Probing Exotic Quantum Hall States with Heat Quantum Transport

 

THERMAL PROPERTIES OF UNUSUAL QUANTUM HALL PHASES OF GRAPHENE

Under high magnetic field and at low temperatures, electronic interactions in a two-dimensional electron gas give rise to exotic, strongly correlated many-body quantum Hall states. These states have been proposed for the implementation of new quantum circuits, for instance realizing topologically protected quantum computing. Although exciting, these states remain poorly understood, because the conventional experimental approach for their investigation, dc electron transport, only yields limited information. In particular, electron transport only probes the physics of the current-carrying edge channels of the quantum Hall effect propagating along the edges of the electron gas, leaving the physics of the bulk unexplored. To gain a better understanding of these exotic states and their origin, we propose a new, unconventional approach, based on heat transport measurements, which directly probes the charge-neutral, heat-carrying collective modes characterizing these interactions-induced states. 

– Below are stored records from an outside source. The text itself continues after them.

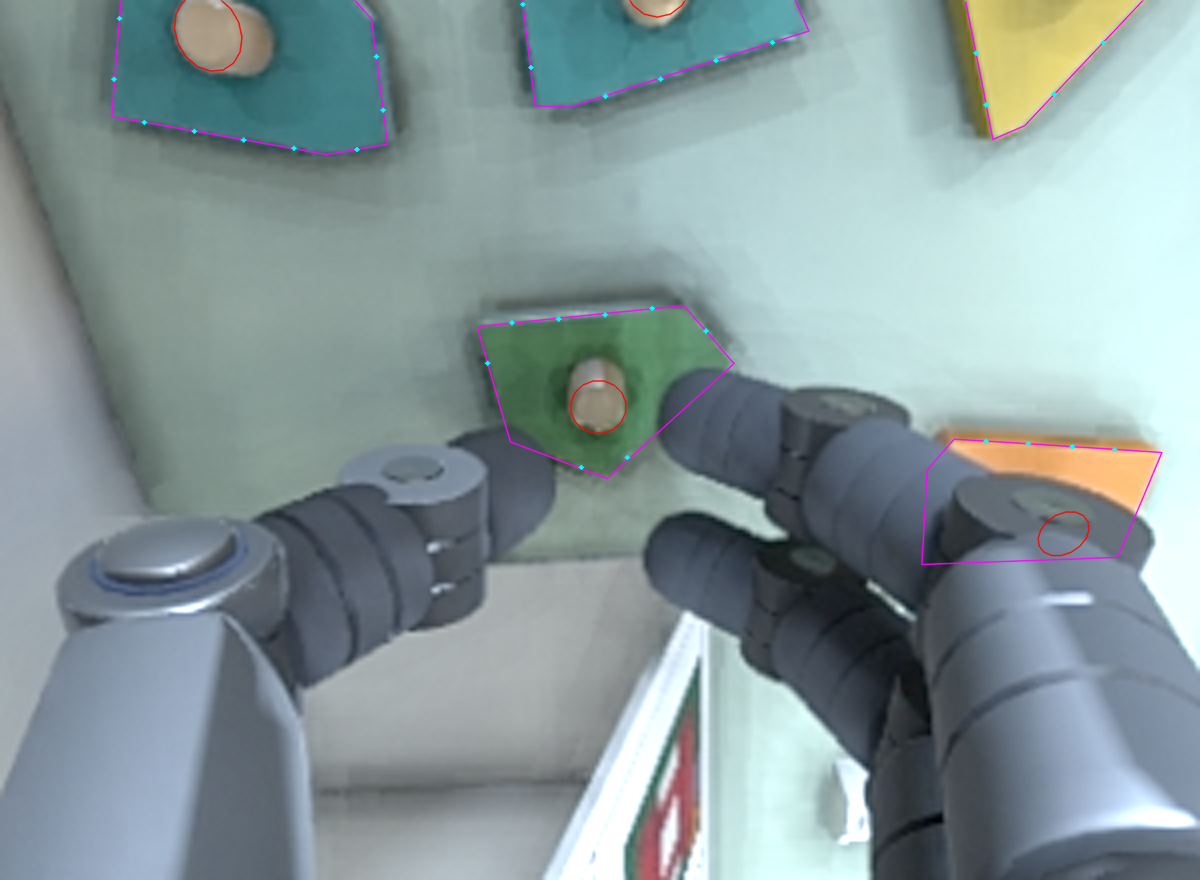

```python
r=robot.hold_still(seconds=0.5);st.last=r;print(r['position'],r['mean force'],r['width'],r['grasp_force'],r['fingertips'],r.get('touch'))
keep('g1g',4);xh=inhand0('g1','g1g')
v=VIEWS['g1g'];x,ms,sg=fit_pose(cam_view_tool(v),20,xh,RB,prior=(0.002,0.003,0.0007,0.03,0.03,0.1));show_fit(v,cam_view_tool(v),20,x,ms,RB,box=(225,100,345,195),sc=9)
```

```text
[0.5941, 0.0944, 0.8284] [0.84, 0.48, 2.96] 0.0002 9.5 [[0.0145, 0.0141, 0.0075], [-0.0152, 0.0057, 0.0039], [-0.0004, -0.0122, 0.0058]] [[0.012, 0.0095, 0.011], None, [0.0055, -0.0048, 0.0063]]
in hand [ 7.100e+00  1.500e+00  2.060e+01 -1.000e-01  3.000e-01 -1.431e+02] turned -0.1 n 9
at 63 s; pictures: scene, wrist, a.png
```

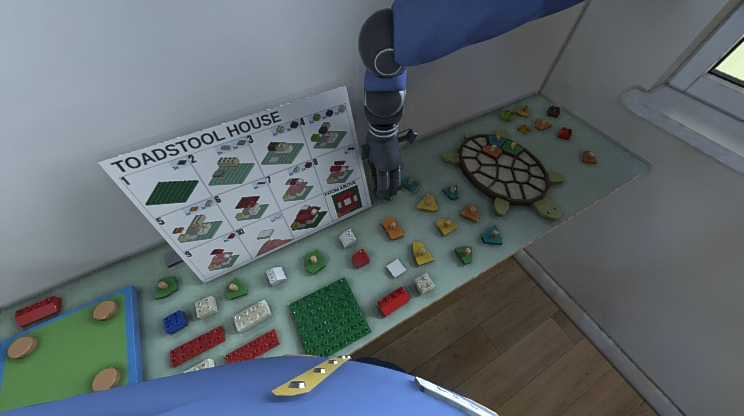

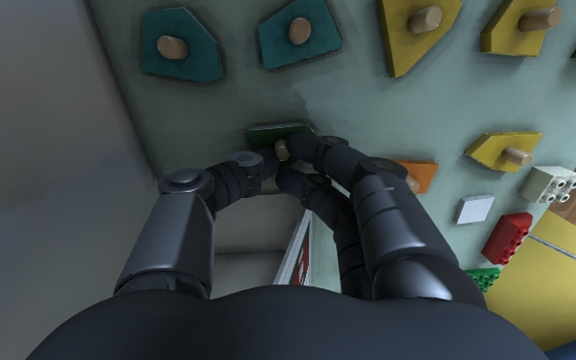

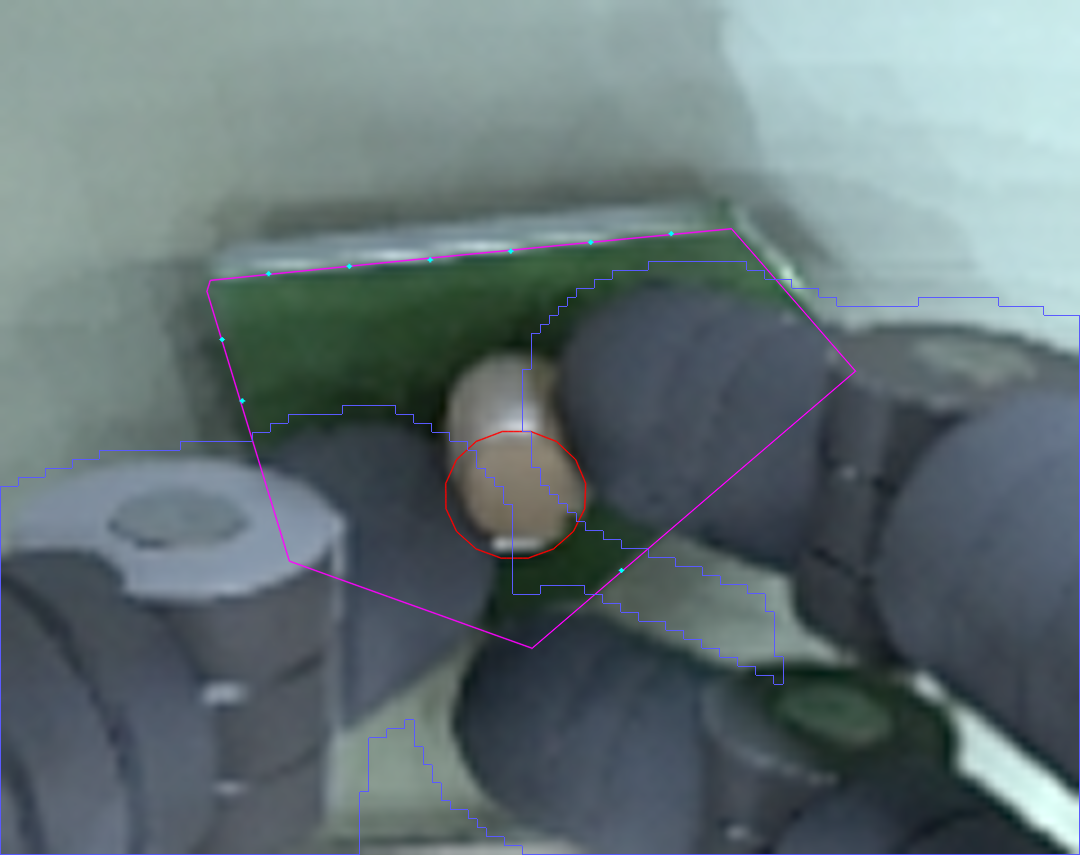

A EUROPEAN RESEARCH COUNCIL PROJECT

QUAHQ is a ERC-funded project implemented at the Service de Physique de l'Etat Condensé, a joint lab between Université Paris-Saclay, the french Centre National de la Recherche Scientifique, and the french Commissariat à l'Energie Atomique et aux Energies Alternatives

 

EDGE CHANNEL HEAT TRANSPORT

We measure the deviations to heat flow quantization in the quantum Hall effect to investigate the nature of correlated electronic states.

 

THERMAL CONDUCTANCE OF CORRELATED QUANTUM HALL INSULATORS

Probing the thermal transport properties of correlated insulators under high magnetic field unveils their nature.